By: Bill Wilson
One word to die by.
That is all I needed. Cause of death: electrocution.
When my wife told me how a local FOX news station described what happened to a pair of workers when they made a fatal maneuver operating an aerial lift around power lines, my nose crinkled in disgust.
“Why did they have to be that descriptive?” I moaned out of my pillow.
These days the media has mastered the practice of soaking the verbal brush they paint with and splattering it across the viewing audience for that “oohs-and-aahs” effect. Keep a tarp right by the couch, because it flies often and without warning.
Instead of launching high-flying adjectives or twisting, turning adverbs to describe the state of the unfortunates’ remains, I could have benefited more from accounts leading to the deadly breach. Why did two workers attempting to paint a bridge roam off-course? Maybe the operator was locked into surveying the task ahead. Maybe there was a momentary lapse in depth perception.
When I attended the Crane & Hoist Conference last December in Las Vegas, I was able to sit in on a session addressing safety and power lines. It was not long before the audience flipped the podium around. Concerns never crested, they just kept rising. After a while it was clear that there just was not enough industry sandbagging going on.
Constant words to live by. That is what every worker needs tucked under the hard hat. In late June I had the opportunity to visit the I-35W bridge construction site up in Minneapolis. As many as 600 workers sweat for that job on a daily basis. Walking the southbound portion of the span, clusters of them were splotched all over the place.

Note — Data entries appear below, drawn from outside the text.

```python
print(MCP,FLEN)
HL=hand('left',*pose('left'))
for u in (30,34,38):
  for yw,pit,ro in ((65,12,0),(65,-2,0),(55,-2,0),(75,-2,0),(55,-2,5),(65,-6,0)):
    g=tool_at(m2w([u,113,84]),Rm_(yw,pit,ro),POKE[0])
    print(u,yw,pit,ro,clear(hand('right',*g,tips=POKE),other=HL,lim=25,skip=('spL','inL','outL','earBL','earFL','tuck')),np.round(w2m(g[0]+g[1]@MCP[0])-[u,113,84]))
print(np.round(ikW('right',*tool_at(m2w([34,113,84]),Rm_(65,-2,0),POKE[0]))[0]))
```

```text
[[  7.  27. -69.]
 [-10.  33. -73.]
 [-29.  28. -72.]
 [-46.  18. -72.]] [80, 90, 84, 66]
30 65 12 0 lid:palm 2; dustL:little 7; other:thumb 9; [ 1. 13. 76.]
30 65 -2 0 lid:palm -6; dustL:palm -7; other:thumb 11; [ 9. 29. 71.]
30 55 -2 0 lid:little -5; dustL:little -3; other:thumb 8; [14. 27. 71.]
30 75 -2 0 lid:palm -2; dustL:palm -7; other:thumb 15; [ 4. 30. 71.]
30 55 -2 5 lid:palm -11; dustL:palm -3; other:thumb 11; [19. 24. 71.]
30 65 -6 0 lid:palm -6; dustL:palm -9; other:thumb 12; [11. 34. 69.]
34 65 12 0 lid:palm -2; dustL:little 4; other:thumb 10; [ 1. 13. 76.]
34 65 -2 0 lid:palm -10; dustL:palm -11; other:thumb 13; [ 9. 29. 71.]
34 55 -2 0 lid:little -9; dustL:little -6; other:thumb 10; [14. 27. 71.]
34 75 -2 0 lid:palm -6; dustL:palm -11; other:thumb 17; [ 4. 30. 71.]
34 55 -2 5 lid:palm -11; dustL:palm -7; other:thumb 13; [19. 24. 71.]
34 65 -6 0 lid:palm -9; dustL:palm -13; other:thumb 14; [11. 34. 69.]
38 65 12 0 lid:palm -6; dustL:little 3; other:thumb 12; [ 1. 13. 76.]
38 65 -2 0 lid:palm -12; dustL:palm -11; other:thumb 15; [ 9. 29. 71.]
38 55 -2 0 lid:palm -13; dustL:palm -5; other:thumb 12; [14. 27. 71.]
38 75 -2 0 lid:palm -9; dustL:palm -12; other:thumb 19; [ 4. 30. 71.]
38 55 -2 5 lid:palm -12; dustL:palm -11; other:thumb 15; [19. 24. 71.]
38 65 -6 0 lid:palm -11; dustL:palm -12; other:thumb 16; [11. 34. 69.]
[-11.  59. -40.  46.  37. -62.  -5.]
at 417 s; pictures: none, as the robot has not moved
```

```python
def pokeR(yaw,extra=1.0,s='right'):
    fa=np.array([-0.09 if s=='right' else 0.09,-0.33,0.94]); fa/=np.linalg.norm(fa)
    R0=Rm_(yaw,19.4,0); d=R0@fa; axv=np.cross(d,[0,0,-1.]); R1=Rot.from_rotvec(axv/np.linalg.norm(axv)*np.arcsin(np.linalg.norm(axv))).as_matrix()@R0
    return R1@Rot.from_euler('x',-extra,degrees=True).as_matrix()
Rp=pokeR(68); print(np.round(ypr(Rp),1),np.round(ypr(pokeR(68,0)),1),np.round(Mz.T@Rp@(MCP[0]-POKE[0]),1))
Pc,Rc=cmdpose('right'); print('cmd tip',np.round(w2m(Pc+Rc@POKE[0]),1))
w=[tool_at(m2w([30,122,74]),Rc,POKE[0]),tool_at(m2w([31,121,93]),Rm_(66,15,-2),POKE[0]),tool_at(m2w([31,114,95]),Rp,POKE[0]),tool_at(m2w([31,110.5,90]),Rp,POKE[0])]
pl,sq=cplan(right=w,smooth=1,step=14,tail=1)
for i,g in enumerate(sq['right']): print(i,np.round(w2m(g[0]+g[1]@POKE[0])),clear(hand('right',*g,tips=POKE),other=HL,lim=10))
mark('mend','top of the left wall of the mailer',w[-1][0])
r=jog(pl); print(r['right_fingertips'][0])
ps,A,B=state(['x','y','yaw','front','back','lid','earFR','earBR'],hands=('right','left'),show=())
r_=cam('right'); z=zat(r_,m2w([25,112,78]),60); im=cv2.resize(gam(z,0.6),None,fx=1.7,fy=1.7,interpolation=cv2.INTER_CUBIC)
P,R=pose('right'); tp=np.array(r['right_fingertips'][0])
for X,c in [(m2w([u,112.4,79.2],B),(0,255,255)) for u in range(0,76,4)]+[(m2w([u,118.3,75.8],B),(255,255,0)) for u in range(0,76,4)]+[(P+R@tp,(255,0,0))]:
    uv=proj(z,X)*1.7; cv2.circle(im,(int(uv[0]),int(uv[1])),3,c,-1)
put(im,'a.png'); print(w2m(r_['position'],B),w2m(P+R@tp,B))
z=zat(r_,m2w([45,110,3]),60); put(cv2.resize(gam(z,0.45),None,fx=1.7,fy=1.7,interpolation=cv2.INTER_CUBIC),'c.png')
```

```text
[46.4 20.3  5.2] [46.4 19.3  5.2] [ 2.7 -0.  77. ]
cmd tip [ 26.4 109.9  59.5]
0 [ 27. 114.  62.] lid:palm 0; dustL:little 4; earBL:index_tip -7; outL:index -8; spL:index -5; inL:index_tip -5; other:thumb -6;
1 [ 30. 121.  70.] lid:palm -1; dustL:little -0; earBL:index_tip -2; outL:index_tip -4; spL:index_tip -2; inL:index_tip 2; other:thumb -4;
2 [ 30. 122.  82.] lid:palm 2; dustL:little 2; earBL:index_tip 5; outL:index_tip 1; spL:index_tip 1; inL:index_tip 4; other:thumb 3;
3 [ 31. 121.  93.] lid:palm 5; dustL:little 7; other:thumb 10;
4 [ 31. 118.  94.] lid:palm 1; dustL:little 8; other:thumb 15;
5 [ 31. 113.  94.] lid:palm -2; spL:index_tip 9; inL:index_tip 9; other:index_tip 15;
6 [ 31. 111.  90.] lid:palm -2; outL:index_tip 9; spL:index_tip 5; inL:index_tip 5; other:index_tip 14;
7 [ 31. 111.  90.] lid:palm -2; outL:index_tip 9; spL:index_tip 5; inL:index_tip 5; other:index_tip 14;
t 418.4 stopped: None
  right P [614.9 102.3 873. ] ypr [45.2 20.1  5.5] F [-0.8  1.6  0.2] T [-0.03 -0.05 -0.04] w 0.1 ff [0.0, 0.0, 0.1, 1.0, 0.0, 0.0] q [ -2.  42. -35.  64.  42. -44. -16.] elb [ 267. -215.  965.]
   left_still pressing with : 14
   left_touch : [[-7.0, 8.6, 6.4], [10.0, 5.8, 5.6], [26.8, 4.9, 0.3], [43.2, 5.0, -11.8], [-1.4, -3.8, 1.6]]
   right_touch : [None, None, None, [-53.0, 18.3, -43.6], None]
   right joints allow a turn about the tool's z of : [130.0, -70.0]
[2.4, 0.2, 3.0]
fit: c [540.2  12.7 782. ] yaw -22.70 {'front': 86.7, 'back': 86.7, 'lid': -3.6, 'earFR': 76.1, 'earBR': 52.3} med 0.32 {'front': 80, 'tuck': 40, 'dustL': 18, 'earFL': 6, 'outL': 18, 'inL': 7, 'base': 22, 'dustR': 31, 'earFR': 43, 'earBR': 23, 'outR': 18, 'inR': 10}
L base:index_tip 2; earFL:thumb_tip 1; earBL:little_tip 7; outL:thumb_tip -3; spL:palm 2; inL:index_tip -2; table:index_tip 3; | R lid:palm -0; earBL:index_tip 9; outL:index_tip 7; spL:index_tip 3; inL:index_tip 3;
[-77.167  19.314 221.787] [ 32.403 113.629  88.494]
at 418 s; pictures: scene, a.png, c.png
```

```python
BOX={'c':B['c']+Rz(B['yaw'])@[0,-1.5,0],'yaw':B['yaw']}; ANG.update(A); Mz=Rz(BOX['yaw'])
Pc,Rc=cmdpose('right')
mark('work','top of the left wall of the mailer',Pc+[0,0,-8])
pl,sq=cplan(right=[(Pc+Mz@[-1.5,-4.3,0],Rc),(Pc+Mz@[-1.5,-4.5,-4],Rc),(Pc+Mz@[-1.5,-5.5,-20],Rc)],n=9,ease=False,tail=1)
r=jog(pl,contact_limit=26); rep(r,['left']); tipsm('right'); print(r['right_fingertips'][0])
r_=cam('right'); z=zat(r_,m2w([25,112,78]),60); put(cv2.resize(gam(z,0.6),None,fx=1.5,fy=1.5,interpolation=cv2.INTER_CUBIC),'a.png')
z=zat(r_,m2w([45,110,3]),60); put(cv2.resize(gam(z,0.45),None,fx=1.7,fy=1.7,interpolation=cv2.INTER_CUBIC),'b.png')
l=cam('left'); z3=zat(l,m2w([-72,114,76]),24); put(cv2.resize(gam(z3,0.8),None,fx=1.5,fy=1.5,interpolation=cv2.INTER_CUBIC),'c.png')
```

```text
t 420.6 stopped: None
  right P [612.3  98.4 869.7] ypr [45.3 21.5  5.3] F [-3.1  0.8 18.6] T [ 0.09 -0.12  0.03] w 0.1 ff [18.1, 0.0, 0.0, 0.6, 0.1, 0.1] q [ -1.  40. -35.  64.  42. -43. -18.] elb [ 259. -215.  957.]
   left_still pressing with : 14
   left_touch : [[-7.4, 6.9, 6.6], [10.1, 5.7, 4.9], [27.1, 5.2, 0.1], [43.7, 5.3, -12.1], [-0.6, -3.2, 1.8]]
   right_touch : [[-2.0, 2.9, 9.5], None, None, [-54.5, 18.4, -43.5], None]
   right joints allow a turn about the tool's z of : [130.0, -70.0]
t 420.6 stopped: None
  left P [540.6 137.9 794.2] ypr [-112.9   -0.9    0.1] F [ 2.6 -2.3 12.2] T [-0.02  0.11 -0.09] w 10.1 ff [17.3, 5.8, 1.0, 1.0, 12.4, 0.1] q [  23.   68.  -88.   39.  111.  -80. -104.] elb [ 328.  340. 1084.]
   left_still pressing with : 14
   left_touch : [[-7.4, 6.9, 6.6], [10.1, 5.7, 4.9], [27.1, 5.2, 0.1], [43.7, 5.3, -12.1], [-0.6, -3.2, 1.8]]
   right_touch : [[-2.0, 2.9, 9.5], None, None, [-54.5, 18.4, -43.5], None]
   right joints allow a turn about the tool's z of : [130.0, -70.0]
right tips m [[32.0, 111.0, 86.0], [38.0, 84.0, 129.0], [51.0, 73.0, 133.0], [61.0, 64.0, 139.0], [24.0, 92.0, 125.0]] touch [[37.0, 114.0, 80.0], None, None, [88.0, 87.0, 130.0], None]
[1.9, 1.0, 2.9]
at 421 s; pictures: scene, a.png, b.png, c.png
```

Cable was being pulled in for post-tensioning, sections prepped for positioning, old road being demolished once and for all. The bridge is wide enough to land a Boeing 777, and it is being snapped together in just 10 months. So far there has not been a single serious safety issue. Why? Because the prime contractor conducts safety briefings every single day. Miss a class and there are safety posters hitting you in the face (softly, of course) as you approach the jobsite.
Aerial lift operators do the ups and downs necessary for a certificate, and then in most cases are left to roam the skies alone. Everybody needs a refresher course. Do you know how many times an editor refers back to the Associated Press Stylebook? Let’s put it this way, if it were stripped from us after journalism school, we all would be jolted to our deaths.
The ANSI standard that deals with aerial lift safety is non-enforceable. Contractors cannot lose a job they just won because someone is swaying dangerously. Rental equipment dealers cannot lose a business because they just dropped the piece of equipment off and promptly checked out. Sure, they can be sued into oblivion and watched and financially whacked by OSHA, but the courts could ultimately make the blow feel like it is coming from a Wiffle bat instead of an aluminum one. Workers can only lose a finger, lose a limb or, much worse, lose a life.
There is no everyday accountability. Eagle Painting, which dispensed the two workers who were electrocuted, has been cited before for workplace safety violations. Back in 2005 an employee suffered a fatal fall while working on a bridge in Kentucky. That person is gone forever, but Eagle Painting is still alive and well. Why? One word: injustice.